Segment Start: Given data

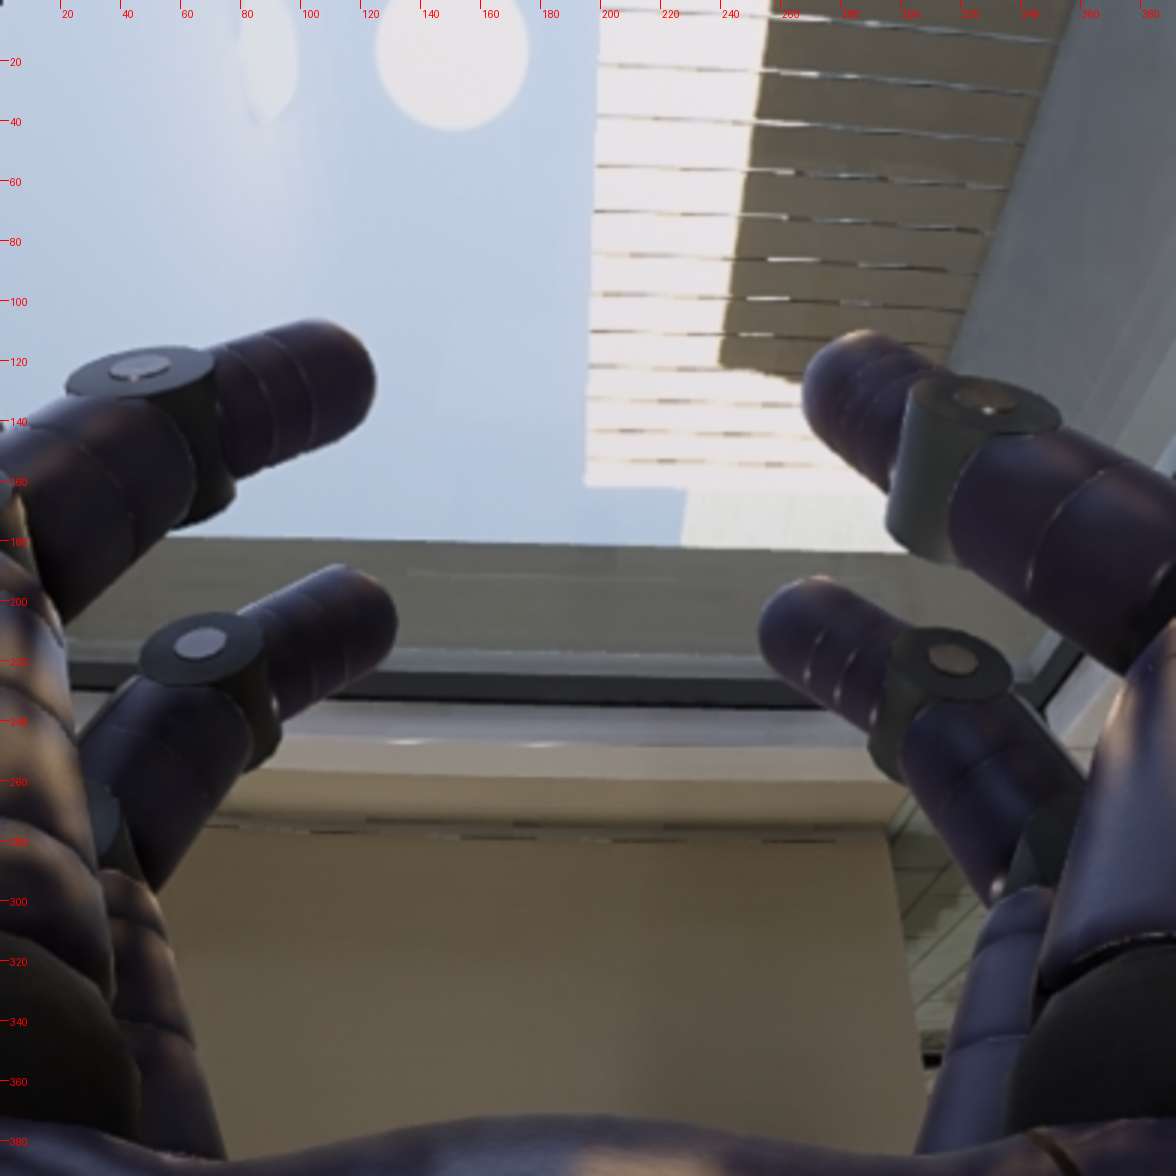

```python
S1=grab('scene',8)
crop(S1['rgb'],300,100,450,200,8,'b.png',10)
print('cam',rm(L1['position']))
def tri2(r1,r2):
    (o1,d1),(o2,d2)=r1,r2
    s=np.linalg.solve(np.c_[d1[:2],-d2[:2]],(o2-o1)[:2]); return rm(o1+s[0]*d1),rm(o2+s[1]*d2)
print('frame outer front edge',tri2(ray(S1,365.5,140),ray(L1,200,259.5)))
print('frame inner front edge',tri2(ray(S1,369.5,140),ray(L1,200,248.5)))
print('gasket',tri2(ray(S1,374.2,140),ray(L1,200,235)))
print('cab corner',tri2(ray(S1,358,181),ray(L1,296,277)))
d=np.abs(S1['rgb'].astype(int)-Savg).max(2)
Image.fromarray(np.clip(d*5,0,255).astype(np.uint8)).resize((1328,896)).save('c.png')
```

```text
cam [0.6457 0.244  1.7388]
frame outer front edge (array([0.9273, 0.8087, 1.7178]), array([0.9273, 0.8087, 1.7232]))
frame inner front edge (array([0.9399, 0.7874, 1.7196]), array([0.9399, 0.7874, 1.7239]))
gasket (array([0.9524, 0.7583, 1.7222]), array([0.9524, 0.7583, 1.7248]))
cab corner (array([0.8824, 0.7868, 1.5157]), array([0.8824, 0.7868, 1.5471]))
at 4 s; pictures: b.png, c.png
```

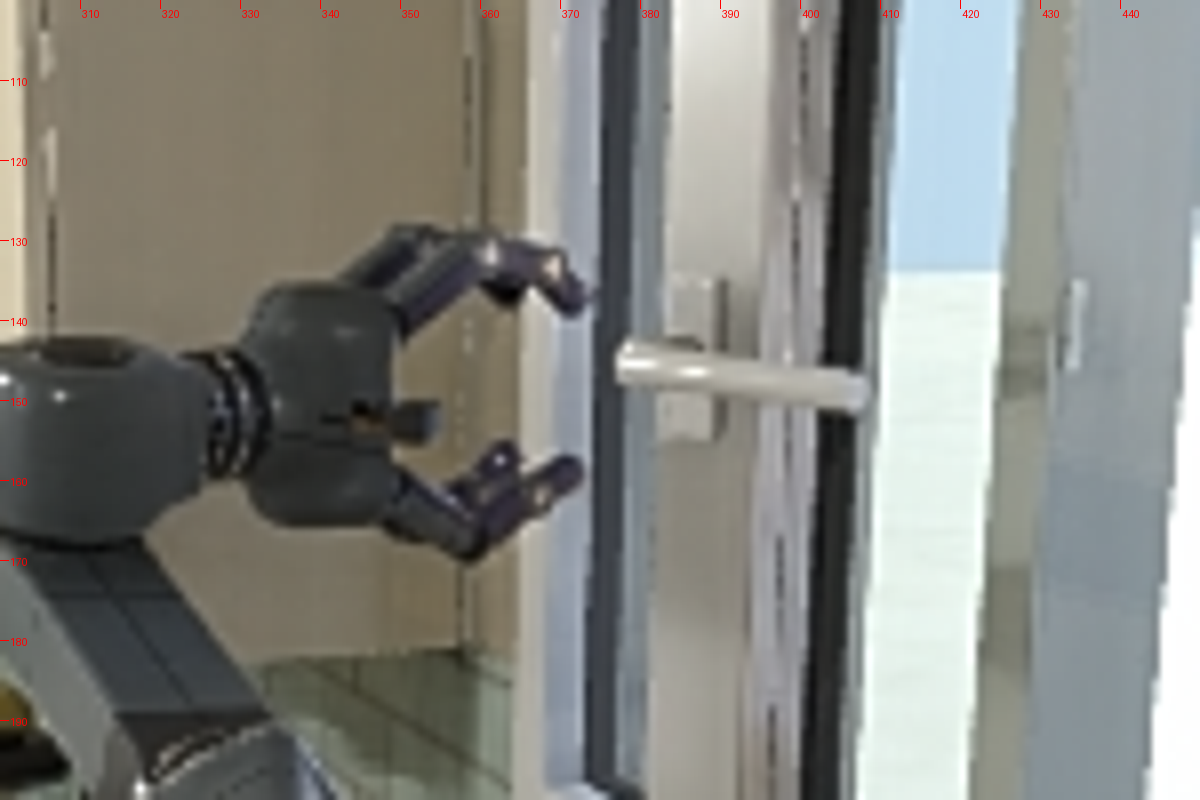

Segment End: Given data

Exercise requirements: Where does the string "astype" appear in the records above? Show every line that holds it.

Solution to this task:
d=np.abs(S1['rgb'].astype(int)-Savg).max(2)
Image.fromarray(np.clip(d*5,0,255).astype(np.uint8)).resize((1328,896)).save('c.png')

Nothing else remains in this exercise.